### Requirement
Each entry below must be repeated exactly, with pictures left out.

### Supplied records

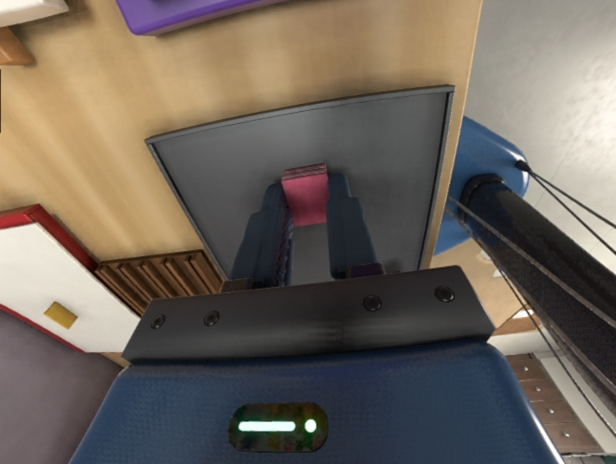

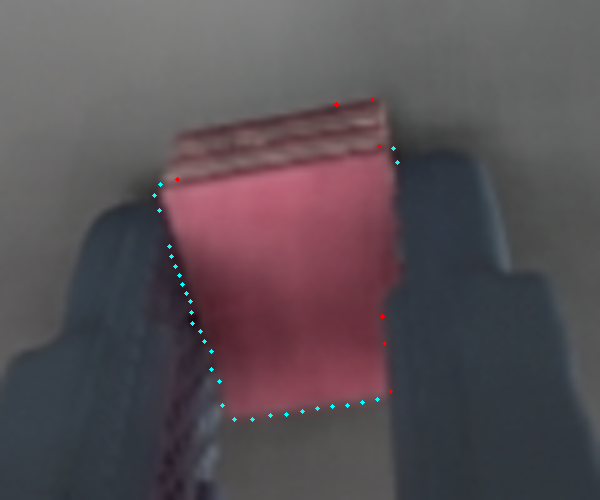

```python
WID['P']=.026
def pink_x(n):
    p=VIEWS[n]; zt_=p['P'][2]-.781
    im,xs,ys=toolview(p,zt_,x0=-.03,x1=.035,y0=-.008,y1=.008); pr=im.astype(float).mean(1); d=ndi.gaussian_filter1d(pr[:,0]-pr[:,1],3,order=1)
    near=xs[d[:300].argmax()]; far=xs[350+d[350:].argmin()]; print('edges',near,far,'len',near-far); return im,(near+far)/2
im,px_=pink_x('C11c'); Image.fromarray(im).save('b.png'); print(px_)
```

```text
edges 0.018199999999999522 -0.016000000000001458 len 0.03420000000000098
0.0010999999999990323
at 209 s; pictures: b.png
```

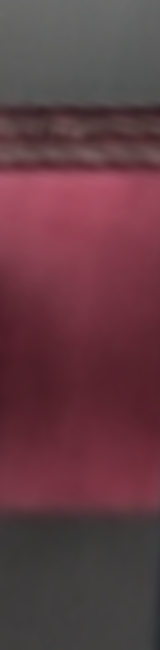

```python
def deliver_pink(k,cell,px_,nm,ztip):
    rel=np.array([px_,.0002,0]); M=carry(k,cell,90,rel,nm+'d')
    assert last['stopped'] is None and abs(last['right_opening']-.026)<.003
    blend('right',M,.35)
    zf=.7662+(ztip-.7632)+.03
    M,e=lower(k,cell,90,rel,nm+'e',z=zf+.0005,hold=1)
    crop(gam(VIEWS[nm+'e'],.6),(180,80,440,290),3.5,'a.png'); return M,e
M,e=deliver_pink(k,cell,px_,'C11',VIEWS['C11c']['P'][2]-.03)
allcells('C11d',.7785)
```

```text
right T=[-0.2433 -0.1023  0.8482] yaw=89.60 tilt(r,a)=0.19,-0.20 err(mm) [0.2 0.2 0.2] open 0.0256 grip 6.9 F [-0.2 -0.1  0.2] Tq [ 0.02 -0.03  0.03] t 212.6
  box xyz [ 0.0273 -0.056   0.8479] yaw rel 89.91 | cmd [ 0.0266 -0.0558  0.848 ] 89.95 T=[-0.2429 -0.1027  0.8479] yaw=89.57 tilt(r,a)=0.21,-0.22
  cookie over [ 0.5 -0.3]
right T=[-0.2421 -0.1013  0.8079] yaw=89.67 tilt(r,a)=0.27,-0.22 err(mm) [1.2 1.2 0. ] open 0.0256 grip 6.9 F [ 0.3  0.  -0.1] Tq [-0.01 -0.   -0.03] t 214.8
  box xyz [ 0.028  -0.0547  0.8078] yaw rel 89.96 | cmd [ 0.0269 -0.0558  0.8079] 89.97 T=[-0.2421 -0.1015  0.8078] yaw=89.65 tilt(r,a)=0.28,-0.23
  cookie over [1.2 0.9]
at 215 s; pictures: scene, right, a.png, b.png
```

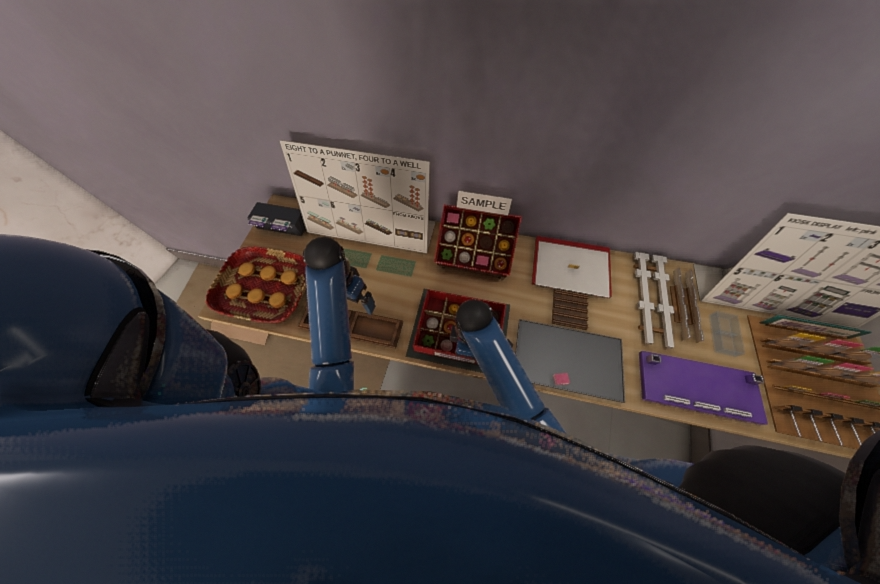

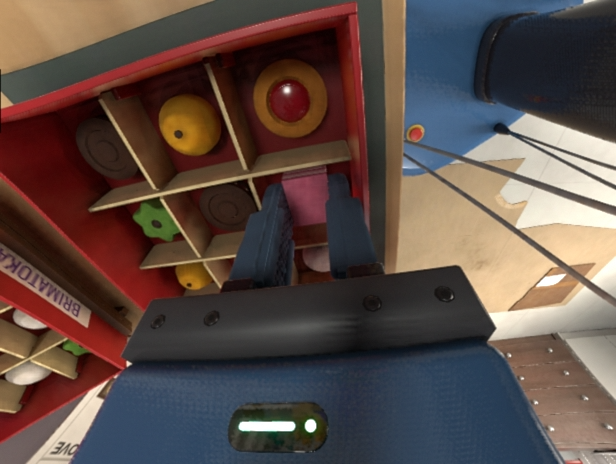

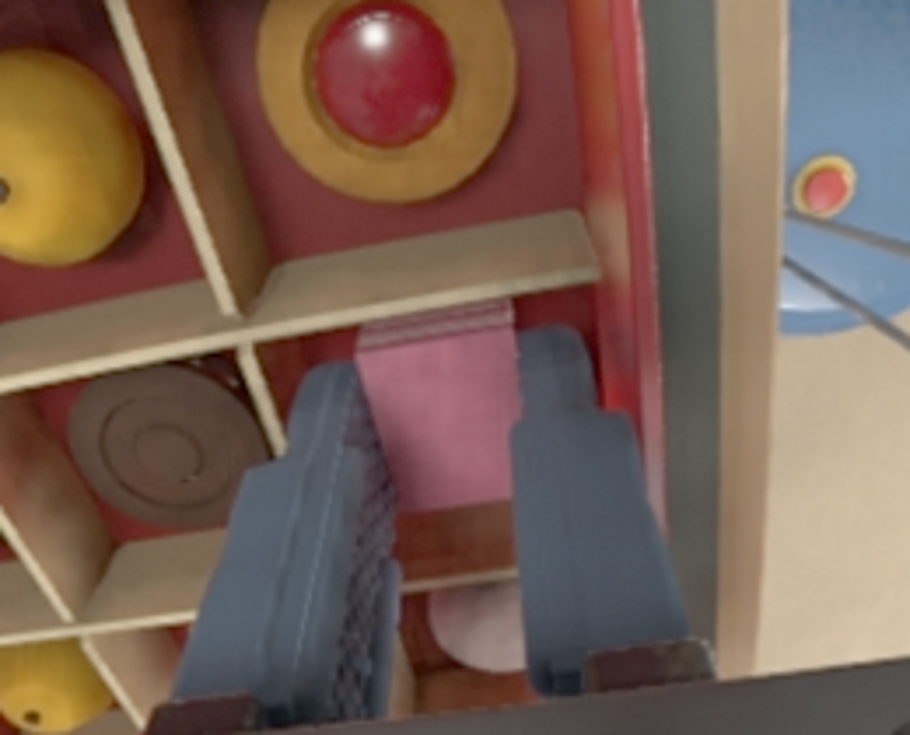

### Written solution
```python
WID['P']=.026
def pink_x(n):
    p=VIEWS[n]; zt_=p['P'][2]-.781
    im,xs,ys=toolview(p,zt_,x0=-.03,x1=.035,y0=-.008,y1=.008); pr=im.astype(float).mean(1); d=ndi.gaussian_filter1d(pr[:,0]-pr[:,1],3,order=1)
    near=xs[d[:300].argmax()]; far=xs[350+d[350:].argmin()]; print('edges',near,far,'len',near-far); return im,(near+far)/2
im,px_=pink_x('C11c'); Image.fromarray(im).save('b.png'); print(px_)
```

```text
edges 0.018199999999999522 -0.016000000000001458 len 0.03420000000000098
0.0010999999999990323
at 209 s; pictures: b.png
```


```python
def deliver_pink(k,cell,px_,nm,ztip):
    rel=np.array([px_,.0002,0]); M=carry(k,cell,90,rel,nm+'d')
    assert last['stopped'] is None and abs(last['right_opening']-.026)<.003
    blend('right',M,.35)
    zf=.7662+(ztip-.7632)+.03
    M,e=lower(k,cell,90,rel,nm+'e',z=zf+.0005,hold=1)
    crop(gam(VIEWS[nm+'e'],.6),(180,80,440,290),3.5,'a.png'); return M,e
M,e=deliver_pink(k,cell,px_,'C11',VIEWS['C11c']['P'][2]-.03)
allcells('C11d',.7785)
```

```text
right T=[-0.2433 -0.1023  0.8482] yaw=89.60 tilt(r,a)=0.19,-0.20 err(mm) [0.2 0.2 0.2] open 0.0256 grip 6.9 F [-0.2 -0.1  0.2] Tq [ 0.02 -0.03  0.03] t 212.6
  box xyz [ 0.0273 -0.056   0.8479] yaw rel 89.91 | cmd [ 0.0266 -0.0558  0.848 ] 89.95 T=[-0.2429 -0.1027  0.8479] yaw=89.57 tilt(r,a)=0.21,-0.22
  cookie over [ 0.5 -0.3]
right T=[-0.2421 -0.1013  0.8079] yaw=89.67 tilt(r,a)=0.27,-0.22 err(mm) [1.2 1.2 0. ] open 0.0256 grip 6.9 F [ 0.3  0.  -0.1] Tq [-0.01 -0.   -0.03] t 214.8
  box xyz [ 0.028  -0.0547  0.8078] yaw rel 89.96 | cmd [ 0.0269 -0.0558  0.8079] 89.97 T=[-0.2421 -0.1015  0.8078] yaw=89.65 tilt(r,a)=0.28,-0.23
  cookie over [1.2 0.9]
at 215 s; pictures: scene, right, a.png, b.png
```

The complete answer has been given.